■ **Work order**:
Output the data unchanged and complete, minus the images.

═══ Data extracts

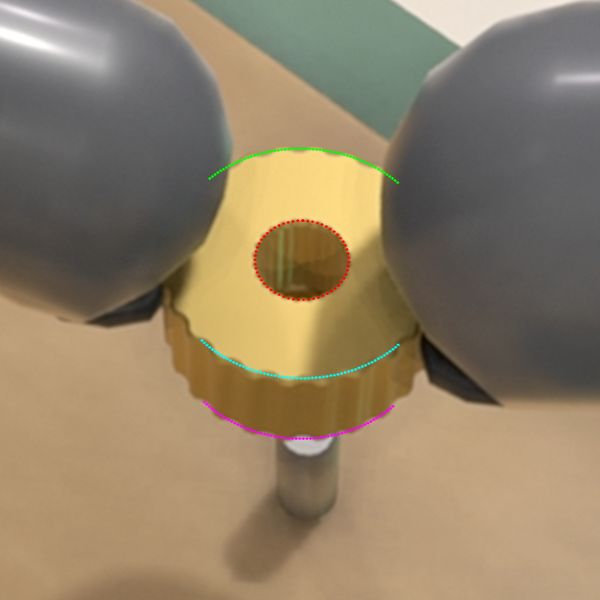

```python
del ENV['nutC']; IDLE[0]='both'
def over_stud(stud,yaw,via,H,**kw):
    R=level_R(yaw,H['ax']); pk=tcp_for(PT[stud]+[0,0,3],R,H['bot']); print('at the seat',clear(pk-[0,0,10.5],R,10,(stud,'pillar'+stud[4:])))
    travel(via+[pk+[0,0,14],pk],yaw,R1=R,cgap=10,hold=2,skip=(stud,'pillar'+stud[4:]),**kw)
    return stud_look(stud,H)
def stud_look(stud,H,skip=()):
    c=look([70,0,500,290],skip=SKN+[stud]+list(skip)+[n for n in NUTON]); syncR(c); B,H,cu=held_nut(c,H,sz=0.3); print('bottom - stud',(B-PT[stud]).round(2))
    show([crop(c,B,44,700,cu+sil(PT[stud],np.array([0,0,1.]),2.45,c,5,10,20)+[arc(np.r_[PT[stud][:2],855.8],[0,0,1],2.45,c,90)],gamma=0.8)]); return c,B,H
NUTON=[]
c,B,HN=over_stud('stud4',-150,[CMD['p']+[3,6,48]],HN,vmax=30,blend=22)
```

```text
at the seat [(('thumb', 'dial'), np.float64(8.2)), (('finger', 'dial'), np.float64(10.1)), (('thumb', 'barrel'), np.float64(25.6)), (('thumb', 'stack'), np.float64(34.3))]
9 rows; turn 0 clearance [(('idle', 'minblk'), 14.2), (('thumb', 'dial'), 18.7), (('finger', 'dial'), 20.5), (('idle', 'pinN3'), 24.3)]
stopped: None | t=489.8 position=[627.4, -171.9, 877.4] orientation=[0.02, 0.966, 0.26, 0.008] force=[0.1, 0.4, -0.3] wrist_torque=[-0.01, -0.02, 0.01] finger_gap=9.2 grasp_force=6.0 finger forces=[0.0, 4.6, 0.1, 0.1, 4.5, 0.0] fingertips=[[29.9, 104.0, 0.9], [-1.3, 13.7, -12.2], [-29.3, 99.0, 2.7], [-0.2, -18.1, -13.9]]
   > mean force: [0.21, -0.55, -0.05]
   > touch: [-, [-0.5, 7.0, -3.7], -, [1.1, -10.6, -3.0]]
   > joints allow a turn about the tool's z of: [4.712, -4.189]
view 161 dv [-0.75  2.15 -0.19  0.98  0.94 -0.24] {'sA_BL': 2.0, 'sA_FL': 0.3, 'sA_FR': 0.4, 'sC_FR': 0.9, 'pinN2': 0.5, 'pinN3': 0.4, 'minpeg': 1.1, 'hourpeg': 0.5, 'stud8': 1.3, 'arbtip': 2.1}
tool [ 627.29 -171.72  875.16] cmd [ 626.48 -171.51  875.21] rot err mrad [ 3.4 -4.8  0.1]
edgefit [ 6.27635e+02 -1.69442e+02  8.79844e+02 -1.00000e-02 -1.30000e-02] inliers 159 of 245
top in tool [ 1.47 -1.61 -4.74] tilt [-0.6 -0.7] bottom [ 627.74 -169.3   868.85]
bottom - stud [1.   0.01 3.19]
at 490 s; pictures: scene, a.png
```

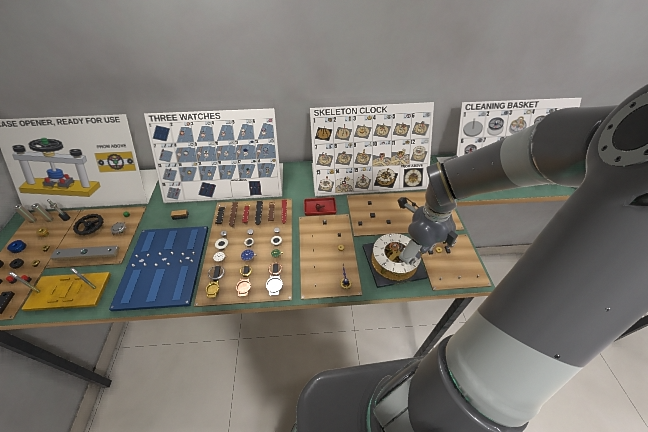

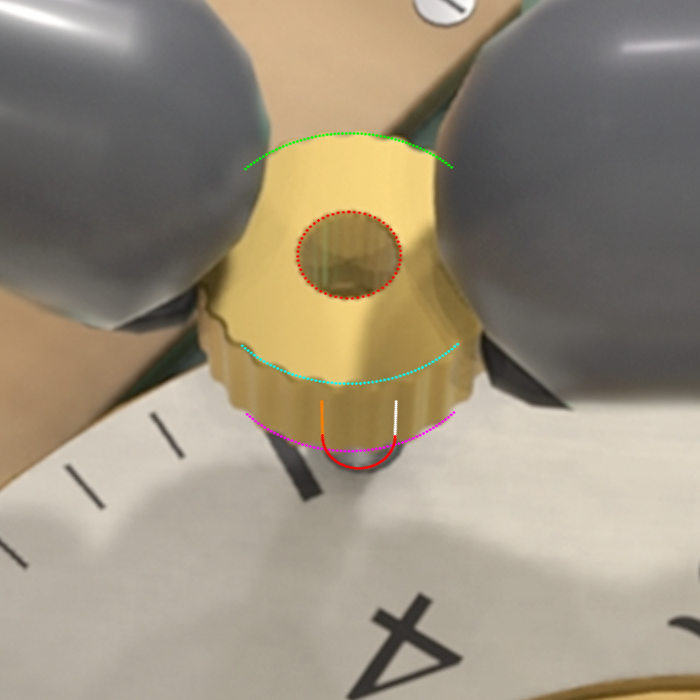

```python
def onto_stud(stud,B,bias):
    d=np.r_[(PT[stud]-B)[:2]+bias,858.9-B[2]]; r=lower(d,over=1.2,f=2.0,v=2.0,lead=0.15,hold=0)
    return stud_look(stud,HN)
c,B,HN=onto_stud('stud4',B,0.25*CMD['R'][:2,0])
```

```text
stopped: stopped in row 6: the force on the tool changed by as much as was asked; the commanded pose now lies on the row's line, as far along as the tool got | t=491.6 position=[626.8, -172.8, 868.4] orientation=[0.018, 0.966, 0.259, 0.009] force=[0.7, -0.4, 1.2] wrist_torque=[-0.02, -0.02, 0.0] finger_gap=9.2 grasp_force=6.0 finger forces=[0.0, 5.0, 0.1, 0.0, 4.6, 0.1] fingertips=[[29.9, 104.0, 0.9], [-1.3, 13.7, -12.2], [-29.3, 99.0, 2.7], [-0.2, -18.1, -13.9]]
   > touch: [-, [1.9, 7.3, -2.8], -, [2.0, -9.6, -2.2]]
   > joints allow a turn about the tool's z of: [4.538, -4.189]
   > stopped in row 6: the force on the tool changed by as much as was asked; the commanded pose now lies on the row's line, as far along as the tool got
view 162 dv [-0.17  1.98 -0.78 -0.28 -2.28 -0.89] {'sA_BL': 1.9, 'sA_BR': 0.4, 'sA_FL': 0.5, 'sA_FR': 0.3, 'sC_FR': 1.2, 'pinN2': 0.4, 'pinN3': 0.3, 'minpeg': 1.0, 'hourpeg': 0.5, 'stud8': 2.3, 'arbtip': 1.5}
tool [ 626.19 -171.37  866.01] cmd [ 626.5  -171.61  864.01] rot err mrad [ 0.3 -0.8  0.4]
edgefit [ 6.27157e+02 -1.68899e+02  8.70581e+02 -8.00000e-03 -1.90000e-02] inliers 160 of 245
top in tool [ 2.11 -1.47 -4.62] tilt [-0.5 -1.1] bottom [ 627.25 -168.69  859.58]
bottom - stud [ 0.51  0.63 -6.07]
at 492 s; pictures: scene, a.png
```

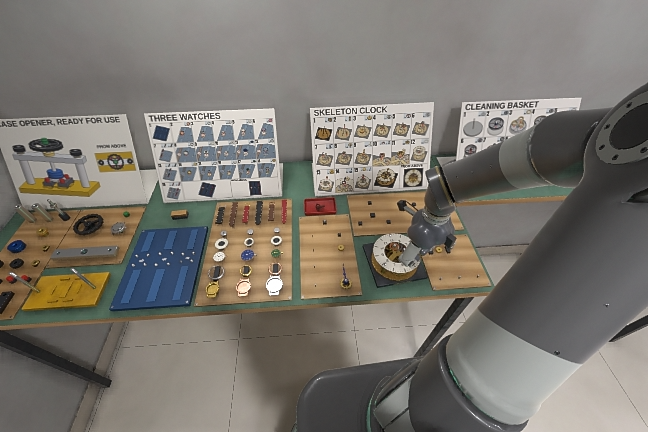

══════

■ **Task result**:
```python
del ENV['nutC']; IDLE[0]='both'
def over_stud(stud,yaw,via,H,**kw):
    R=level_R(yaw,H['ax']); pk=tcp_for(PT[stud]+[0,0,3],R,H['bot']); print('at the seat',clear(pk-[0,0,10.5],R,10,(stud,'pillar'+stud[4:])))
    travel(via+[pk+[0,0,14],pk],yaw,R1=R,cgap=10,hold=2,skip=(stud,'pillar'+stud[4:]),**kw)
    return stud_look(stud,H)
def stud_look(stud,H,skip=()):
    c=look([70,0,500,290],skip=SKN+[stud]+list(skip)+[n for n in NUTON]); syncR(c); B,H,cu=held_nut(c,H,sz=0.3); print('bottom - stud',(B-PT[stud]).round(2))
    show([crop(c,B,44,700,cu+sil(PT[stud],np.array([0,0,1.]),2.45,c,5,10,20)+[arc(np.r_[PT[stud][:2],855.8],[0,0,1],2.45,c,90)],gamma=0.8)]); return c,B,H
NUTON=[]
c,B,HN=over_stud('stud4',-150,[CMD['p']+[3,6,48]],HN,vmax=30,blend=22)
```

```text
at the seat [(('thumb', 'dial'), np.float64(8.2)), (('finger', 'dial'), np.float64(10.1)), (('thumb', 'barrel'), np.float64(25.6)), (('thumb', 'stack'), np.float64(34.3))]
9 rows; turn 0 clearance [(('idle', 'minblk'), 14.2), (('thumb', 'dial'), 18.7), (('finger', 'dial'), 20.5), (('idle', 'pinN3'), 24.3)]
stopped: None | t=489.8 position=[627.4, -171.9, 877.4] orientation=[0.02, 0.966, 0.26, 0.008] force=[0.1, 0.4, -0.3] wrist_torque=[-0.01, -0.02, 0.01] finger_gap=9.2 grasp_force=6.0 finger forces=[0.0, 4.6, 0.1, 0.1, 4.5, 0.0] fingertips=[[29.9, 104.0, 0.9], [-1.3, 13.7, -12.2], [-29.3, 99.0, 2.7], [-0.2, -18.1, -13.9]]
   > mean force: [0.21, -0.55, -0.05]
   > touch: [-, [-0.5, 7.0, -3.7], -, [1.1, -10.6, -3.0]]
   > joints allow a turn about the tool's z of: [4.712, -4.189]
view 161 dv [-0.75  2.15 -0.19  0.98  0.94 -0.24] {'sA_BL': 2.0, 'sA_FL': 0.3, 'sA_FR': 0.4, 'sC_FR': 0.9, 'pinN2': 0.5, 'pinN3': 0.4, 'minpeg': 1.1, 'hourpeg': 0.5, 'stud8': 1.3, 'arbtip': 2.1}
tool [ 627.29 -171.72  875.16] cmd [ 626.48 -171.51  875.21] rot err mrad [ 3.4 -4.8  0.1]
edgefit [ 6.27635e+02 -1.69442e+02  8.79844e+02 -1.00000e-02 -1.30000e-02] inliers 159 of 245
top in tool [ 1.47 -1.61 -4.74] tilt [-0.6 -0.7] bottom [ 627.74 -169.3   868.85]
bottom - stud [1.   0.01 3.19]
at 490 s; pictures: scene, a.png
```



```python
def onto_stud(stud,B,bias):
    d=np.r_[(PT[stud]-B)[:2]+bias,858.9-B[2]]; r=lower(d,over=1.2,f=2.0,v=2.0,lead=0.15,hold=0)
    return stud_look(stud,HN)
c,B,HN=onto_stud('stud4',B,0.25*CMD['R'][:2,0])
```

```text
stopped: stopped in row 6: the force on the tool changed by as much as was asked; the commanded pose now lies on the row's line, as far along as the tool got | t=491.6 position=[626.8, -172.8, 868.4] orientation=[0.018, 0.966, 0.259, 0.009] force=[0.7, -0.4, 1.2] wrist_torque=[-0.02, -0.02, 0.0] finger_gap=9.2 grasp_force=6.0 finger forces=[0.0, 5.0, 0.1, 0.0, 4.6, 0.1] fingertips=[[29.9, 104.0, 0.9], [-1.3, 13.7, -12.2], [-29.3, 99.0, 2.7], [-0.2, -18.1, -13.9]]
   > touch: [-, [1.9, 7.3, -2.8], -, [2.0, -9.6, -2.2]]
   > joints allow a turn about the tool's z of: [4.538, -4.189]
   > stopped in row 6: the force on the tool changed by as much as was asked; the commanded pose now lies on the row's line, as far along as the tool got
view 162 dv [-0.17  1.98 -0.78 -0.28 -2.28 -0.89] {'sA_BL': 1.9, 'sA_BR': 0.4, 'sA_FL': 0.5, 'sA_FR': 0.3, 'sC_FR': 1.2, 'pinN2': 0.4, 'pinN3': 0.3, 'minpeg': 1.0, 'hourpeg': 0.5, 'stud8': 2.3, 'arbtip': 1.5}
tool [ 626.19 -171.37  866.01] cmd [ 626.5  -171.61  864.01] rot err mrad [ 0.3 -0.8  0.4]
edgefit [ 6.27157e+02 -1.68899e+02  8.70581e+02 -8.00000e-03 -1.90000e-02] inliers 160 of 245
top in tool [ 2.11 -1.47 -4.62] tilt [-0.5 -1.1] bottom [ 627.25 -168.69  859.58]
bottom - stud [ 0.51  0.63 -6.07]
at 492 s; pictures: scene, a.png
```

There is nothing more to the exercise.